En esta campaña estaremos recogiendo firmas para pedirle al Gobernador de Puerto Rico para que no pase a la fiscalía federal caso cuya pena sea la pena capital respetando de esa manera la voluntad de nuestro pueblo en la Constitución. A la misma vez recogeremos firmas para pedirle a la Rep. Rodríguez Holms, Presidenta de la Comisión de Asuntos Internos de la Cámara de Representantes para que lleve a votación la Resolución Concurrente de la Cámara 85 donde se busca reafirmar por parte de la Legislatura su rechazo a la pena de muerte.
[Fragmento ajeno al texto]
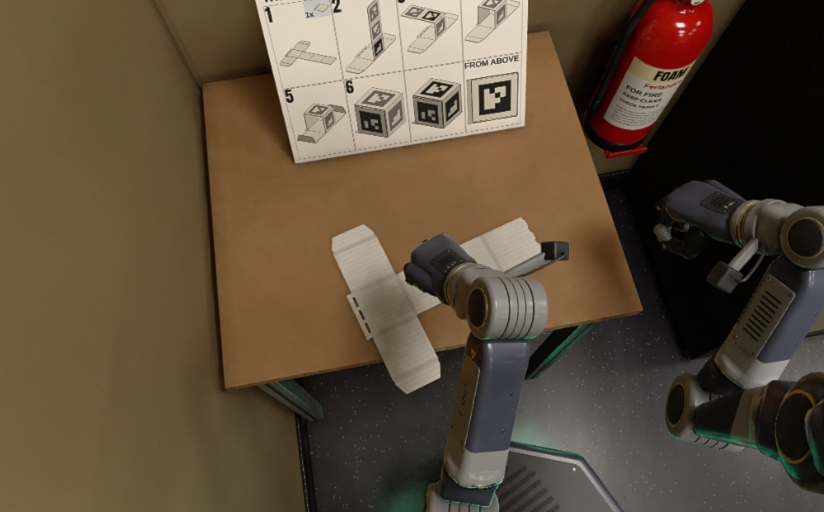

Se nos ha informado que esta resolución será llevada a vista pública los domingos de abril. Afirmamos que es innecesario llevar a vista pública lo que está claramente expreso en nuestra Constitución. La Legislatura, ante su responsabilidad de obedecer nuestra Constitución, debe rechazar la imposición del “Federal Death Penalty Act” en Puerto Rico.
Amnistía Internacional de Puerto Rico estará presente en dichas vistas para exigir la aprobación de dicha resolución y el rechazo del “Federal Death Penalty Act” en Puerto Rico.